Life after The Dispatch was coming into focus now, and I was starting to like the way it looked.
* * *
Whenever I visited Rosie at Swan Point Cemetery, it had nearly always been raining, but Saturday morning dawned clear. The sky was alive with Canada geese getting an early start on their annual pilgrimage from Hudson Bay to the Chesapeake.
I opened my gym bag, pawed through my basketball shoes and gym shorts, and found the Manny Ramirez jersey. I draped it over the gravestone, squatted in the grass, and gave Rosie a hug.
“No, I don’t think I’m going to miss newspaper work, Rosie. The Dispatch isn’t worth working for anymore anyway. Besides, wasn’t twenty-two years as a reporter enough? It’s time for me to start a new chapter. The truth is, I’m not sure how much good I ever did there anyway… Yeah, I know. I exposed a lot of bad people over the years. But most of them were just errand boys. The real corrupters always got clean away.
“Well, look at how things worked out this time, Rosie. Two of the Alfanos ended up dead, but the people who hired them keep getting richer. Cheryl Grandison will do time for bugging Fiona’s office, but I never laid a hand on the deep-pocket organizations that tried to buy our state legislature. The state budget is still in the crapper, the best cop I ever knew is behind bars, and Citizens United is still the law of the land.
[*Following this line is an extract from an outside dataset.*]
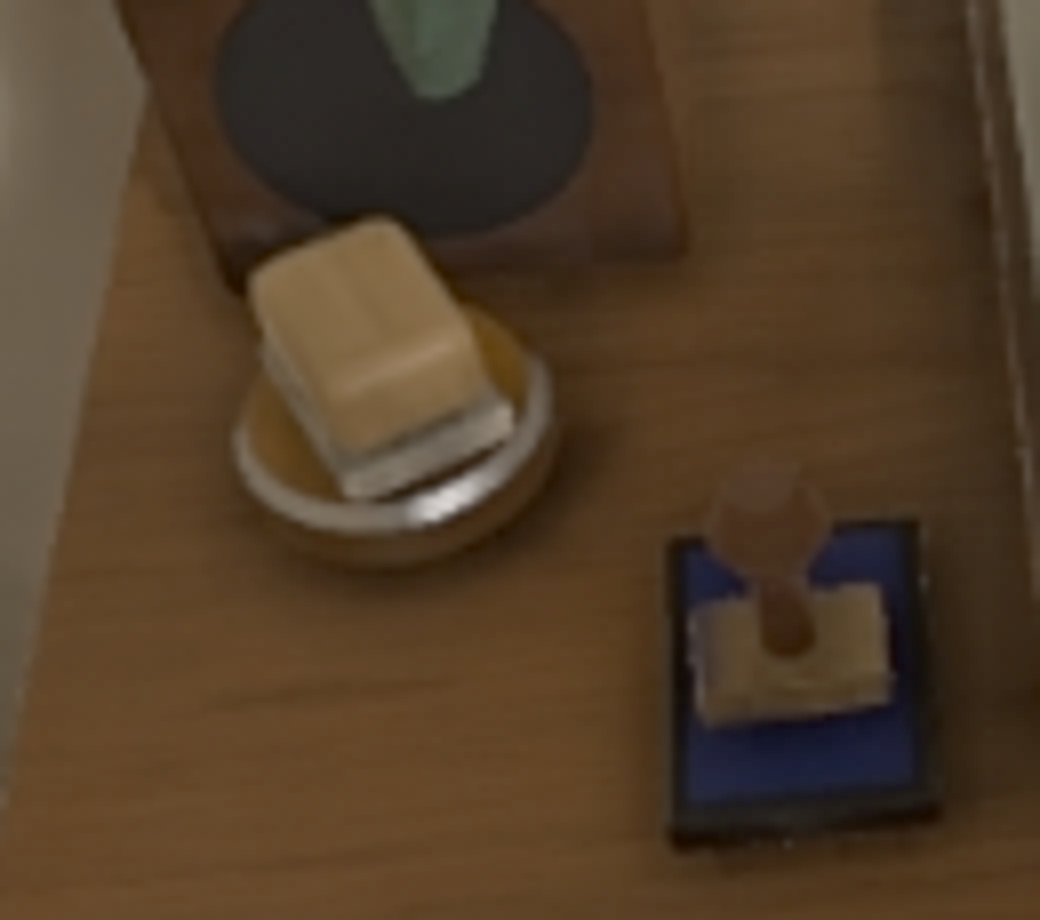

“America is being poisoned by big money, Rosie. Casino money. Oil money. Big Pharma money. Wall Street money. It makes a mockery of our elections. It corrupt our cops and politicians, even some of the ones who entered public service for the right reasons. And somehow, the fat cats and their acolytes have convinced half the population that the avaricious pursuit of wealth is a virtue.